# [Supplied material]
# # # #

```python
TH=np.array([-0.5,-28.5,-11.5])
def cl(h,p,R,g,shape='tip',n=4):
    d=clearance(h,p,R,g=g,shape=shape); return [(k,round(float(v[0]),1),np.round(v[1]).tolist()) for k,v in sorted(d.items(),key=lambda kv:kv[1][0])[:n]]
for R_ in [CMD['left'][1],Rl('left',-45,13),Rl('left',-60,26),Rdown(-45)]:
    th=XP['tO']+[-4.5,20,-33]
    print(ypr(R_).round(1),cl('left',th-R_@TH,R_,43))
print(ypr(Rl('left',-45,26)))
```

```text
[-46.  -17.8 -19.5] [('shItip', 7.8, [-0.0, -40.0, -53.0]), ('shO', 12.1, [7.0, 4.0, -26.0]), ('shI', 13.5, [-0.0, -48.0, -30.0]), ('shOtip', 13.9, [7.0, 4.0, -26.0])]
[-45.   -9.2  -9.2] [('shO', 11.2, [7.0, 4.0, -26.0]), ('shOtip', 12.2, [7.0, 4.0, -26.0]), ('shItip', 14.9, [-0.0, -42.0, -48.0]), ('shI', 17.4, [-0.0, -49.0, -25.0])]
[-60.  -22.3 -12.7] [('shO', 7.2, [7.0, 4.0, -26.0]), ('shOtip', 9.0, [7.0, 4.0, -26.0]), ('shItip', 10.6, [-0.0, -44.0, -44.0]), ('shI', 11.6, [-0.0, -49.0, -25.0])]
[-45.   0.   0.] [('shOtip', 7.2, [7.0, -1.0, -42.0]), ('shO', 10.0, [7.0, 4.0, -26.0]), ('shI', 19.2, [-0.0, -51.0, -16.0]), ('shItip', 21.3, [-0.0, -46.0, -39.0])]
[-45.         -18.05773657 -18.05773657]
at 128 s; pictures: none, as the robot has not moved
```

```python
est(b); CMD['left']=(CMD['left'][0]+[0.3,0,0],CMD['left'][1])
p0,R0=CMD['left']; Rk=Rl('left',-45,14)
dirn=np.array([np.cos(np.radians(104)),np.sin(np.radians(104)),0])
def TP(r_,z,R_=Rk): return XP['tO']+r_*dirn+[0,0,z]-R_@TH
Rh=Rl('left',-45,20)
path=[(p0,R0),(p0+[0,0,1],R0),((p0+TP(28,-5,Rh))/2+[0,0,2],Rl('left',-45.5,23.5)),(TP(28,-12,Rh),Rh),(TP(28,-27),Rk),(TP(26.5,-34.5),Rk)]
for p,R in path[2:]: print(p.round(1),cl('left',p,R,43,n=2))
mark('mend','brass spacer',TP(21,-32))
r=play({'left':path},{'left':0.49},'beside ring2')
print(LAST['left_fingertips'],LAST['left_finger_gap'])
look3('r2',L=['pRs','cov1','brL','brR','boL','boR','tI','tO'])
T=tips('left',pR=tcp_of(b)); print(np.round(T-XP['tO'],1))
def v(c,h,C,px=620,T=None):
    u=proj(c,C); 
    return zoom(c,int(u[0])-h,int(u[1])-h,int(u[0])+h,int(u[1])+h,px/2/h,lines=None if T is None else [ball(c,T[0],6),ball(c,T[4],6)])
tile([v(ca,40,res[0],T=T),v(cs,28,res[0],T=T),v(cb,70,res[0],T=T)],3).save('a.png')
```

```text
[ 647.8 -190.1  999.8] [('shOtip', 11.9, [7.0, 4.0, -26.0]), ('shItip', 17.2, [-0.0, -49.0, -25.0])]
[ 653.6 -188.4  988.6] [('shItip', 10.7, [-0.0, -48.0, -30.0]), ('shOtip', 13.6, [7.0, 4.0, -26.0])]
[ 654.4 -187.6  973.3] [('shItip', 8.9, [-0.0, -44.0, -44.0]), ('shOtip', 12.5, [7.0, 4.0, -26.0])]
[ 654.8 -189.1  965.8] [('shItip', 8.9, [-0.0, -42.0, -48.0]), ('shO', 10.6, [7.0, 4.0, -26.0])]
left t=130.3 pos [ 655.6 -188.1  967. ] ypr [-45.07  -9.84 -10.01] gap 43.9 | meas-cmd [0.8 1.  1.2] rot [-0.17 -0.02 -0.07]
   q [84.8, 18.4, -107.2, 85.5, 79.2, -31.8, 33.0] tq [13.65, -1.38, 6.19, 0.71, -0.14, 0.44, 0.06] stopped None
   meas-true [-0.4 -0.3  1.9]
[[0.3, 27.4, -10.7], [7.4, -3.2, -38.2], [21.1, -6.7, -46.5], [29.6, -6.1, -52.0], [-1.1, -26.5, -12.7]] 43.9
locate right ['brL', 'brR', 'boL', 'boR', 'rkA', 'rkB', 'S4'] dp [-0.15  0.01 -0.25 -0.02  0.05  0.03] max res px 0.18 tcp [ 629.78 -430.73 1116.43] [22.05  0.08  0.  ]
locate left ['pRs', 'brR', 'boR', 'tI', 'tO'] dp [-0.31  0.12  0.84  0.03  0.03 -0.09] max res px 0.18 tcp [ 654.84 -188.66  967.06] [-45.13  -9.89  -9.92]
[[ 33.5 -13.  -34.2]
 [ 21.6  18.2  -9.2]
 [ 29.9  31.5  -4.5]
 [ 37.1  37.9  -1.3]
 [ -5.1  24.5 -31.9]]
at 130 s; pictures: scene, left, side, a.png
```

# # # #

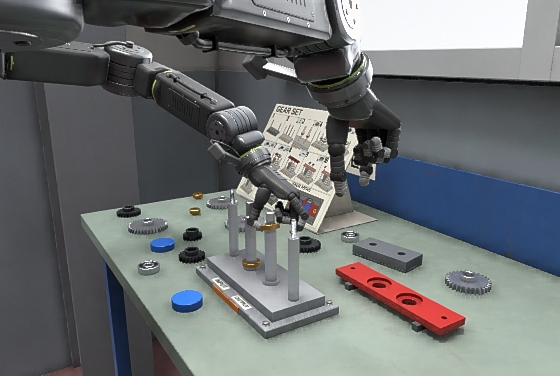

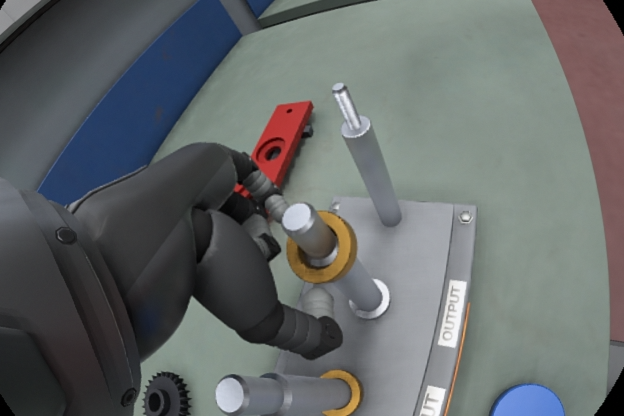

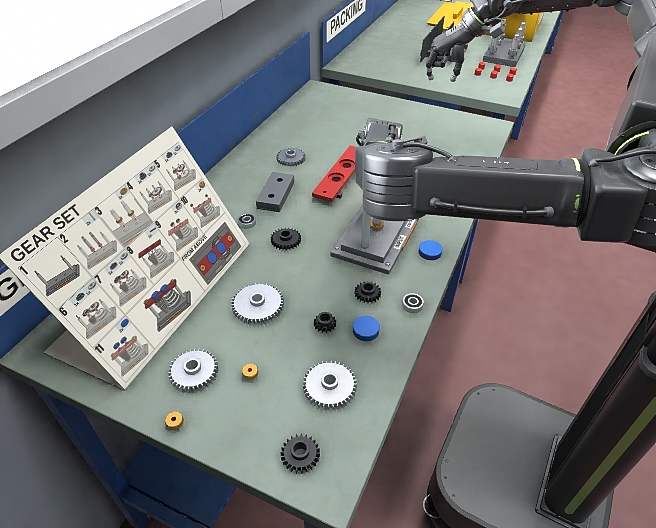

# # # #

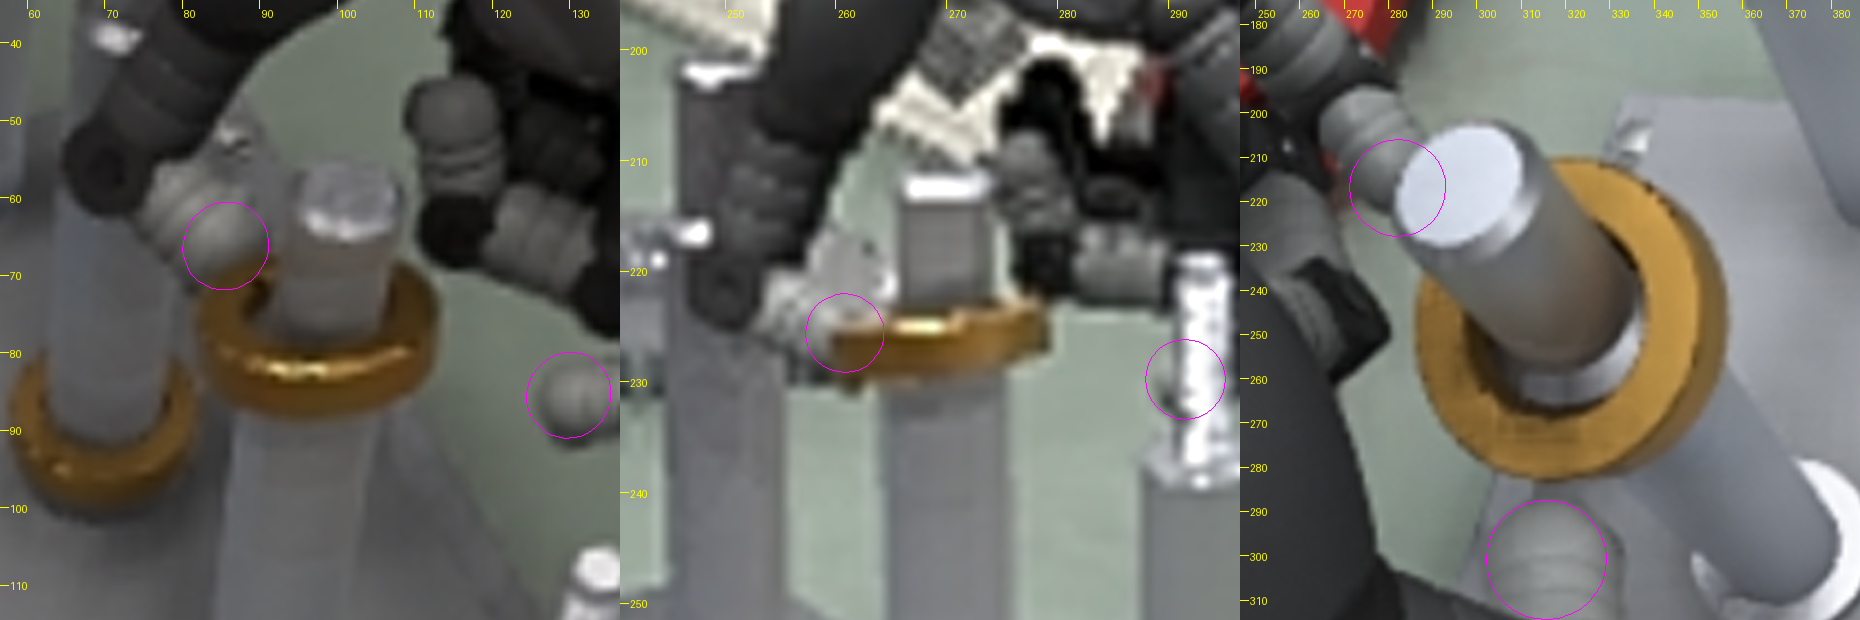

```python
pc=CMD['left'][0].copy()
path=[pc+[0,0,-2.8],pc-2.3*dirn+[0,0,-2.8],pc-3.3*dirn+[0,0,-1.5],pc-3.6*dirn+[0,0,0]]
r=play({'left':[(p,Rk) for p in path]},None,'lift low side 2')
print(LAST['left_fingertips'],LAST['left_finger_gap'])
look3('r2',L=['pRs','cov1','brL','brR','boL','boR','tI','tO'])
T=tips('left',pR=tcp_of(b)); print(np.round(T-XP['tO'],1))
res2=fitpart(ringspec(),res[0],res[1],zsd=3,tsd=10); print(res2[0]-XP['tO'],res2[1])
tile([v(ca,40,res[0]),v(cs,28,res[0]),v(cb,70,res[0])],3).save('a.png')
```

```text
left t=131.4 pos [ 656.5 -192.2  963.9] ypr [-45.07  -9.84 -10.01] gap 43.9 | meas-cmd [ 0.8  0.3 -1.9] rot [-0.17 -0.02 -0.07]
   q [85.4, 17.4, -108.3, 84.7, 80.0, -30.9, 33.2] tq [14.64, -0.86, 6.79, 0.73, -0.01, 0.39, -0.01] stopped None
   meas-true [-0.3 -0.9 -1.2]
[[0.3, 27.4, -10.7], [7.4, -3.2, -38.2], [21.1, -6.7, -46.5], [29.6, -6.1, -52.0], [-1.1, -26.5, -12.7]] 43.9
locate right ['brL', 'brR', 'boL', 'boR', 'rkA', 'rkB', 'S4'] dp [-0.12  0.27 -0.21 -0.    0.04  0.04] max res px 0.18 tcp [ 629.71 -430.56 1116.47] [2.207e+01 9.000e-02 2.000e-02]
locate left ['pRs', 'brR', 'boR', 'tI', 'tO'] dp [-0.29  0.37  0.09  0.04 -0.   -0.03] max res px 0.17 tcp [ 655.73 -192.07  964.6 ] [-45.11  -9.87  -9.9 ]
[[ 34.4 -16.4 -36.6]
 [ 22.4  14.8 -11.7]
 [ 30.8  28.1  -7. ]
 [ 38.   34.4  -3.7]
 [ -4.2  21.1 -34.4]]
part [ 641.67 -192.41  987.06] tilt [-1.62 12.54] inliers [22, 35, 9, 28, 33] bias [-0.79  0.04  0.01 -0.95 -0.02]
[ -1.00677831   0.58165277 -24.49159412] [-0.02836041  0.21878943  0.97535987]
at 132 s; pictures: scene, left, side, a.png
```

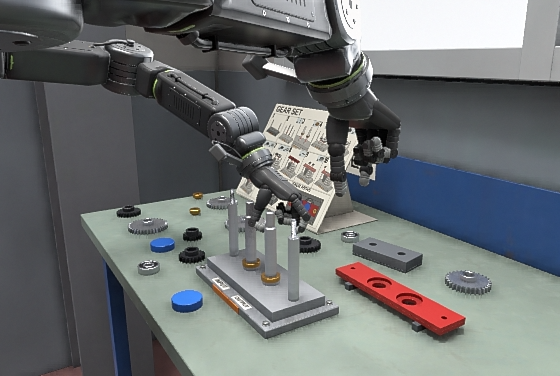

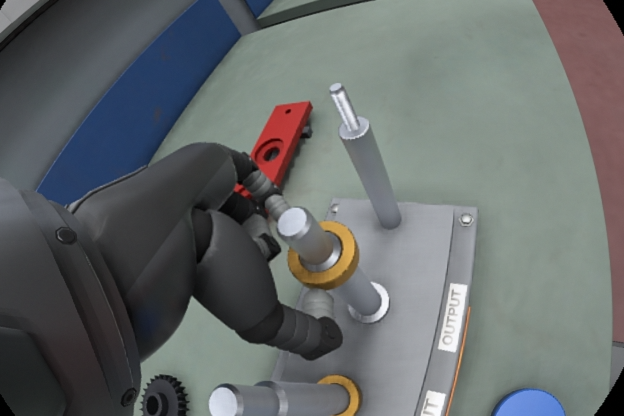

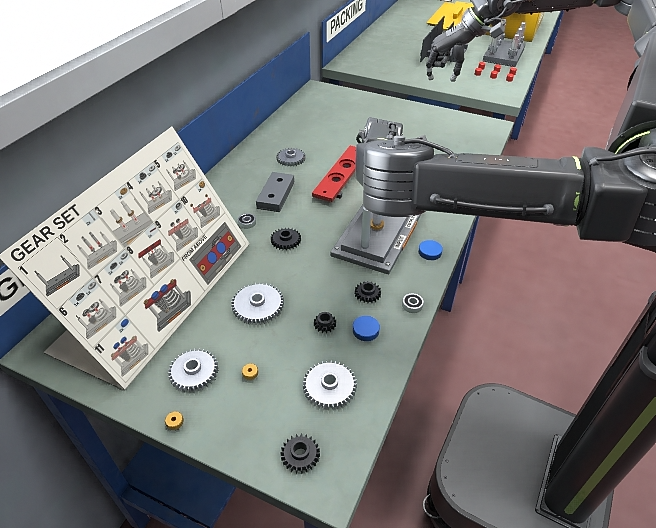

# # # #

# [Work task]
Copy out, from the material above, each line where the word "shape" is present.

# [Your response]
def cl(h,p,R,g,shape='tip',n=4):
    d=clearance(h,p,R,g=g,shape=shape); return [(k,round(float(v[0]),1),np.round(v[1]).tolist()) for k,v in sorted(d.items(),key=lambda kv:kv[1][0])[:n]]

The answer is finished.